In this chapter we will discuss different types of symmetries of embedded graphs. Results about symmetries will provide an easy method of proving that certain molecular graphs are intrinsically chiral. Specifically, by a symmetry of an embedded graph we shall mean a homeomorphism of S3 or ℝ3 that takes the graph to itself. In Chapter 4, an embedded graph was defined to be rigidly achiral in S3 if there is an orientation-reversing homeomorphism h : (S3, G) → (S3, G) of finite order. By analogy with this definition, we shall define a rigid symmetry of an embedded graph G as any finite-order homeomorphism h:(S3, G) → (S3, G). It is important to distinguish the concept of a rigid symmetry from that of a physically rigid motion of space. A physically rigid graph may have rotational symmetries, planar reflections, or combinations of these two types of symmetries, but no other types of symmetries. Rigid symmetries include these three types of rigid motions as well as other finiteorder homeomorphisms that are not rigid motions.
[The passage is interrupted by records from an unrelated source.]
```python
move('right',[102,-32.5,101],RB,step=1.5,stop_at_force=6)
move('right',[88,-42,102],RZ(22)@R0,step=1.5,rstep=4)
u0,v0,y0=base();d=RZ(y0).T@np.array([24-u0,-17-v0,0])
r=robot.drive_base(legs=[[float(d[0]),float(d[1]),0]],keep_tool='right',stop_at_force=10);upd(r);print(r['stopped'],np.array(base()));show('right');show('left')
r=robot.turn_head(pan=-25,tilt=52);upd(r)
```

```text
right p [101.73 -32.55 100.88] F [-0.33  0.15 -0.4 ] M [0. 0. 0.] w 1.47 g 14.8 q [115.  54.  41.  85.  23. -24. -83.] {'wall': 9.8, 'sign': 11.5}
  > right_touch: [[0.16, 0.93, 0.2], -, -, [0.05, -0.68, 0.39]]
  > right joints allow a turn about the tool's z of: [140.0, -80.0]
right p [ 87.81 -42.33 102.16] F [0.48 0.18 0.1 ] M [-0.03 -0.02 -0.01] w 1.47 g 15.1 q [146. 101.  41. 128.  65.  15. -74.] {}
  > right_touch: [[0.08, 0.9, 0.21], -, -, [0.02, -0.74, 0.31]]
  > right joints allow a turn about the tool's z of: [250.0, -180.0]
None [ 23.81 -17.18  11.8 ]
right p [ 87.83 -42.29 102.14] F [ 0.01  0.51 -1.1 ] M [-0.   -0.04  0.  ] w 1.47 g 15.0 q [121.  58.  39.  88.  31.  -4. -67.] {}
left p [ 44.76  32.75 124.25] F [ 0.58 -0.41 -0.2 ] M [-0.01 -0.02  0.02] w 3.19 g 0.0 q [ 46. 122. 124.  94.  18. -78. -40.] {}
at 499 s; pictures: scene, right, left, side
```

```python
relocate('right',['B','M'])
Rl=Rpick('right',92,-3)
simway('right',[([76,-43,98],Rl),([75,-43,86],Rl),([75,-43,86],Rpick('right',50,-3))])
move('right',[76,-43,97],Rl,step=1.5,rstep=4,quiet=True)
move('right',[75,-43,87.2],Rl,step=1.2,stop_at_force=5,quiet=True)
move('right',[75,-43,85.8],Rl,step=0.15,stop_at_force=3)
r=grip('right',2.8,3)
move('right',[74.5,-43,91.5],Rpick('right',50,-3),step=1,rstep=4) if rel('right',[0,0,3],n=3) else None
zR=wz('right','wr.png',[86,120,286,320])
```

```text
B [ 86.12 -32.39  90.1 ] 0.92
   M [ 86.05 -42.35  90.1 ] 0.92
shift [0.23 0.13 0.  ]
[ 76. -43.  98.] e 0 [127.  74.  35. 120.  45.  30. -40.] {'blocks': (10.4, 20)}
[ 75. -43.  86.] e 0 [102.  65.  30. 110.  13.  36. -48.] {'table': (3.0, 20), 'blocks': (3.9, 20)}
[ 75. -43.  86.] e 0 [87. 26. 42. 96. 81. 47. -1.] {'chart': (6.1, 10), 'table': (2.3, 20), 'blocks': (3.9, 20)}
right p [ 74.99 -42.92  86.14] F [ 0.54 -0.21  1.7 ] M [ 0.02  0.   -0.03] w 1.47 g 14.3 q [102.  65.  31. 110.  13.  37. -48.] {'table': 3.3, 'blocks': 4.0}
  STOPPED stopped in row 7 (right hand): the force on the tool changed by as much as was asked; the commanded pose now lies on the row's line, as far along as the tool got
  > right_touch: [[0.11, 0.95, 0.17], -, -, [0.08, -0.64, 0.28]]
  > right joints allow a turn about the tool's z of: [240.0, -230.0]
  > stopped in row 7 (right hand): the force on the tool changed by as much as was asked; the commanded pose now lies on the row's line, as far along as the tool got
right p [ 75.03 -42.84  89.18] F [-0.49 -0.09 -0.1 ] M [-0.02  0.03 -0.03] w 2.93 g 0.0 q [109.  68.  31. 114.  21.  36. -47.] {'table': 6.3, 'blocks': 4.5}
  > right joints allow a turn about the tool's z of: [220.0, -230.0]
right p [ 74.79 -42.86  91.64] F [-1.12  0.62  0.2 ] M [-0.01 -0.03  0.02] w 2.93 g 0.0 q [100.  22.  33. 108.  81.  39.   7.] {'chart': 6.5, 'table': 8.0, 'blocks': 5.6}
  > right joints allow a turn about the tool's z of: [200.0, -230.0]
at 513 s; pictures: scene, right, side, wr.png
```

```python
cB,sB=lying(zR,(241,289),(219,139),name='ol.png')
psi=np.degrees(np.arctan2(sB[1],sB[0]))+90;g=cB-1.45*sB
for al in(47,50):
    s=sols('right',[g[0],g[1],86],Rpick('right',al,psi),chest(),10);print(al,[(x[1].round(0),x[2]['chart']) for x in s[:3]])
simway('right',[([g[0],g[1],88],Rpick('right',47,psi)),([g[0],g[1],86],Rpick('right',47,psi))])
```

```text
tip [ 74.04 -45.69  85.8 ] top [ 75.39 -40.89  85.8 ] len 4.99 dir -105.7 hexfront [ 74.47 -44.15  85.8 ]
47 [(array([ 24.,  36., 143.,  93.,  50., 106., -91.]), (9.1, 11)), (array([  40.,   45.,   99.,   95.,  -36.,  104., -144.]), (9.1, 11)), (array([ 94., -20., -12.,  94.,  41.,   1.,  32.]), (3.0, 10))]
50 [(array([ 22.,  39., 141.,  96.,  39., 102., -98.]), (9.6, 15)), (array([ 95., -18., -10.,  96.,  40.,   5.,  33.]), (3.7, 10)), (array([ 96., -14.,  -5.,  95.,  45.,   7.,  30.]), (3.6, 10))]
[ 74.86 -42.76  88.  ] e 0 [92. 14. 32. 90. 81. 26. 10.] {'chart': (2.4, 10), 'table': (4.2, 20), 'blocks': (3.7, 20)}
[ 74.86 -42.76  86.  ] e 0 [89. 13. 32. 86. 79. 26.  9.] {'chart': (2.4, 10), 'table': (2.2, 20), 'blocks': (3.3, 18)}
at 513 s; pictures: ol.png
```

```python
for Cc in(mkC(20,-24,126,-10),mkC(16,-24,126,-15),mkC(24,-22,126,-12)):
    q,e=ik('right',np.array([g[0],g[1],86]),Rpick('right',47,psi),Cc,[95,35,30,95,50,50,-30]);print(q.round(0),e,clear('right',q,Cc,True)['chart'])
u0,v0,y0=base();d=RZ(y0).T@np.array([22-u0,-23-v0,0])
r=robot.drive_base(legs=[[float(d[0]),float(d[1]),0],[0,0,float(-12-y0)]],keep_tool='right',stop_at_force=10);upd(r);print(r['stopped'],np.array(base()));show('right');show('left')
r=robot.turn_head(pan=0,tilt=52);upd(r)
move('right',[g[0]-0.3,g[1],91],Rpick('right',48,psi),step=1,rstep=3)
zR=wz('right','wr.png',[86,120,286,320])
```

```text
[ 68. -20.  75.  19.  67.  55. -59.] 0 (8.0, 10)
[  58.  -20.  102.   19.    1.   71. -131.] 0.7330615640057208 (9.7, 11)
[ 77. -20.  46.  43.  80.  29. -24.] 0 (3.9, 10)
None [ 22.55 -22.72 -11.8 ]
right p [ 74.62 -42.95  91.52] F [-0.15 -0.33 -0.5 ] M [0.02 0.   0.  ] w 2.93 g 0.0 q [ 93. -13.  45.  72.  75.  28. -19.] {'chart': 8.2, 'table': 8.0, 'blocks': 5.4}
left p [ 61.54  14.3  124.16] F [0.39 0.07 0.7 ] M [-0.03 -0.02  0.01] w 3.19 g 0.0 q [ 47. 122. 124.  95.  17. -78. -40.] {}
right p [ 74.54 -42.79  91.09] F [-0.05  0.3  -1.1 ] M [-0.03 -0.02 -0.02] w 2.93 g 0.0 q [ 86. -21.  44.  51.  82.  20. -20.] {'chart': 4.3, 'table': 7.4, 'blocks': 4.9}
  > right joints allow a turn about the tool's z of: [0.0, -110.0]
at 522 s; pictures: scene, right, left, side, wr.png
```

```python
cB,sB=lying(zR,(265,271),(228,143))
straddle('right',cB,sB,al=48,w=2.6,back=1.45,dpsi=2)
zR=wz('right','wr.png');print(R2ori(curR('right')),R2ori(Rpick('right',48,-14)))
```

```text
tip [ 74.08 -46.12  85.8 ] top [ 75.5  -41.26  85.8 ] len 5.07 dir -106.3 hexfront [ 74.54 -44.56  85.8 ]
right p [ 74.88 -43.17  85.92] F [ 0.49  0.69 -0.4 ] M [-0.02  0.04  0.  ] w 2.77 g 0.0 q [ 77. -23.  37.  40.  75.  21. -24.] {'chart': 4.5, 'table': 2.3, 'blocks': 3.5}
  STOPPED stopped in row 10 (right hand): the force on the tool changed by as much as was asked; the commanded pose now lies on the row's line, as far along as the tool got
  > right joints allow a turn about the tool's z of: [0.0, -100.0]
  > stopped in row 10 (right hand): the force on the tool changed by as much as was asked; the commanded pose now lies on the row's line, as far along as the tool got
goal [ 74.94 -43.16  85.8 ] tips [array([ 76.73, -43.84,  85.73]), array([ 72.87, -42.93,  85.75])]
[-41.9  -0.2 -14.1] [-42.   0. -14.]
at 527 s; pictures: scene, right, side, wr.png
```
For example, Figure 6.1 illustrates an order-three homeomorphism that first deforms a trefoil to a symmetric position, then rotates it by 120°, and then deforms it back to its original shape.

The concept of a symmetry of an embedded graph should also not be confused with that of an automorphism of an abstract graph, which is a map of the graph to itself, independent of any particular embedding of the graph in space.